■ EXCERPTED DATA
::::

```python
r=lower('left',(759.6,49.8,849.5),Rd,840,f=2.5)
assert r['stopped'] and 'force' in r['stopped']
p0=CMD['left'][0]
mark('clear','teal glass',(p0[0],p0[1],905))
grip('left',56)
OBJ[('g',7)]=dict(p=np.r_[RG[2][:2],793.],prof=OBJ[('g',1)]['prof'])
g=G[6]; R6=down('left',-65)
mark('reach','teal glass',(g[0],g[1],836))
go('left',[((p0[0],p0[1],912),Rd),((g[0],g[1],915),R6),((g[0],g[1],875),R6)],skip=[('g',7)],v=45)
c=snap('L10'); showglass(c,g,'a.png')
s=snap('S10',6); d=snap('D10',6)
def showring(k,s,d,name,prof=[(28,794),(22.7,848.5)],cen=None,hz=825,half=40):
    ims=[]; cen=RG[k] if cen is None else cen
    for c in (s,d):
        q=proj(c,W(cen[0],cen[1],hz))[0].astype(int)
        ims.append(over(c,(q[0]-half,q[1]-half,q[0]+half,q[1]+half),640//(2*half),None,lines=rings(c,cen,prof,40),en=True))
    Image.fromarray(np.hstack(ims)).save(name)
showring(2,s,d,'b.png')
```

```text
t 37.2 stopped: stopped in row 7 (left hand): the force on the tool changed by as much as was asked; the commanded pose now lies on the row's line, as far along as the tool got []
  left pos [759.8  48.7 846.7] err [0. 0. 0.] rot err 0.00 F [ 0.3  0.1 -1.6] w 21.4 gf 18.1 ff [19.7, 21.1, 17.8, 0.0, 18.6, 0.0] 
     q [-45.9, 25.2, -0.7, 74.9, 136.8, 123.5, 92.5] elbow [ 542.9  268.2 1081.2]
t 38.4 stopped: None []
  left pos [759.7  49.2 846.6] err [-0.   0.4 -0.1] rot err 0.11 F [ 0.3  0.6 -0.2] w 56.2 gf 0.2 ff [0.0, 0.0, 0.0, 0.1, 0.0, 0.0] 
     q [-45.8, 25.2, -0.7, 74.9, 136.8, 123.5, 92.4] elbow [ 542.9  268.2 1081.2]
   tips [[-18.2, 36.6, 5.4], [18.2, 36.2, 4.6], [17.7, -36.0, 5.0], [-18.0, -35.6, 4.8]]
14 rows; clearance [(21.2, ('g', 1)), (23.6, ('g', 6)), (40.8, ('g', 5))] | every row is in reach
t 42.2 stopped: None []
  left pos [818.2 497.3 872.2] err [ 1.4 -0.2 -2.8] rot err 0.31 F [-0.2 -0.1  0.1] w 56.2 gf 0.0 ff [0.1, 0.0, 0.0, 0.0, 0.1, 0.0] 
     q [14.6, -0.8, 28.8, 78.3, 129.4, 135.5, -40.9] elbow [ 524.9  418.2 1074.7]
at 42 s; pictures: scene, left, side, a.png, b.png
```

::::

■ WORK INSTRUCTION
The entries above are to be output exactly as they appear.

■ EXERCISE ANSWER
```python
r=lower('left',(759.6,49.8,849.5),Rd,840,f=2.5)
assert r['stopped'] and 'force' in r['stopped']
p0=CMD['left'][0]
mark('clear','teal glass',(p0[0],p0[1],905))
grip('left',56)
OBJ[('g',7)]=dict(p=np.r_[RG[2][:2],793.],prof=OBJ[('g',1)]['prof'])
g=G[6]; R6=down('left',-65)
mark('reach','teal glass',(g[0],g[1],836))
go('left',[((p0[0],p0[1],912),Rd),((g[0],g[1],915),R6),((g[0],g[1],875),R6)],skip=[('g',7)],v=45)
c=snap('L10'); showglass(c,g,'a.png')
s=snap('S10',6); d=snap('D10',6)
def showring(k,s,d,name,prof=[(28,794),(22.7,848.5)],cen=None,hz=825,half=40):
    ims=[]; cen=RG[k] if cen is None else cen
    for c in (s,d):
        q=proj(c,W(cen[0],cen[1],hz))[0].astype(int)
        ims.append(over(c,(q[0]-half,q[1]-half,q[0]+half,q[1]+half),640//(2*half),None,lines=rings(c,cen,prof,40),en=True))
    Image.fromarray(np.hstack(ims)).save(name)
showring(2,s,d,'b.png')
```

```text
t 37.2 stopped: stopped in row 7 (left hand): the force on the tool changed by as much as was asked; the commanded pose now lies on the row's line, as far along as the tool got []
  left pos [759.8  48.7 846.7] err [0. 0. 0.] rot err 0.00 F [ 0.3  0.1 -1.6] w 21.4 gf 18.1 ff [19.7, 21.1, 17.8, 0.0, 18.6, 0.0] 
     q [-45.9, 25.2, -0.7, 74.9, 136.8, 123.5, 92.5] elbow [ 542.9  268.2 1081.2]
t 38.4 stopped: None []
  left pos [759.7  49.2 846.6] err [-0.   0.4 -0.1] rot err 0.11 F [ 0.3  0.6 -0.2] w 56.2 gf 0.2 ff [0.0, 0.0, 0.0, 0.1, 0.0, 0.0] 
     q [-45.8, 25.2, -0.7, 74.9, 136.8, 123.5, 92.4] elbow [ 542.9  268.2 1081.2]
   tips [[-18.2, 36.6, 5.4], [18.2, 36.2, 4.6], [17.7, -36.0, 5.0], [-18.0, -35.6, 4.8]]
14 rows; clearance [(21.2, ('g', 1)), (23.6, ('g', 6)), (40.8, ('g', 5))] | every row is in reach
t 42.2 stopped: None []
  left pos [818.2 497.3 872.2] err [ 1.4 -0.2 -2.8] rot err 0.31 F [-0.2 -0.1  0.1] w 56.2 gf 0.0 ff [0.1, 0.0, 0.0, 0.0, 0.1, 0.0] 
     q [14.6, -0.8, 28.8, 78.3, 129.4, 135.5, -40.9] elbow [ 524.9  418.2 1074.7]
at 42 s; pictures: scene, left, side, a.png, b.png
```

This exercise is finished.